RHP — Sixto Sanchez, Marlins
Sanchez was the headliner in the deal that sent J.T. Realmuto to the Phillies this past offseason, and he drew raves in the Florida State League despite enduring a season abbreviated by injury. His fastball routinely touches triple-digits and his changeup and slider each rank as potential plus pitches.

LHP — Adrian Morejon, Padres
Ideally, Morejon and MacKenzie Gore would pitch the same inning in the Futures Game, giving Padres a protracted look at two of their top-ranked system's most intriguing arms. Morejon brings a fastball that touches up to 98 mph with ease and pairs it with a plus curveball and above-average changeup.

RHP — Deivi Garcia, Yankees
Garcia drew raves coming into the year for his extremely high-spin curveball, then proceeded to dominate through a quick rise up the ladder. He blitzed the low minors before making a cameo at Double-A Trenton and averaged nearly 13 strikeouts per nine innings along the way.

LHP — Darwinzon Hernandez, Red Sox
Hernandez stands as Boston's best pitching prospect, in part because of the mid-90s fastball he brings from the left side. After a subpar first half of 2018, Hernandez flipped a switch and dominated, resulting in a strong second half. He also struck out 24 in 11.1 innings in the Arizona Fall League.

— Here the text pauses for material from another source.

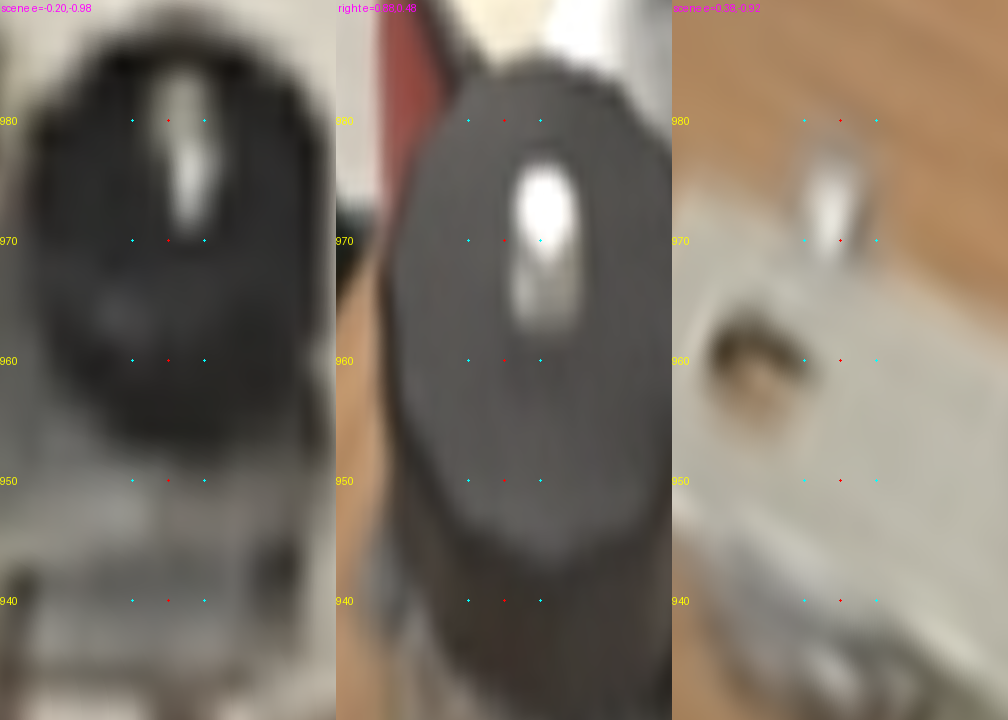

RHP — Francisco Morales, Phillies
Morales should make his full-season debut in 2019 with low Class A Lakewood. If he irons out his control issues and shows the same stuff he did with short-season Williamsport—namely a mid-90s fastball and an out-pitch slider—he could earn a spot in this game.

RHP — Bryan Abreu, Astros
Abreu struck out an obscene 90 hitters in 54 innings between short-season and low Class A in 2018, using a low- to mid-90s fastball and a powerful downer curveball to get most of his whiffs. He could easily overpower hitters for an inning in a showcase setting like the Futures Game.

RHP — Luis Escobar, Pirates
A 2017 Futures Gamer, Escobar can bring his fastball into the mid- to upper 90s with hard, riding life up in the zone. He couples the pitch with a sharp, downer curveball and is continuing to develop a changeup. He might be a guy who could blow it out for an inning at the end of the game.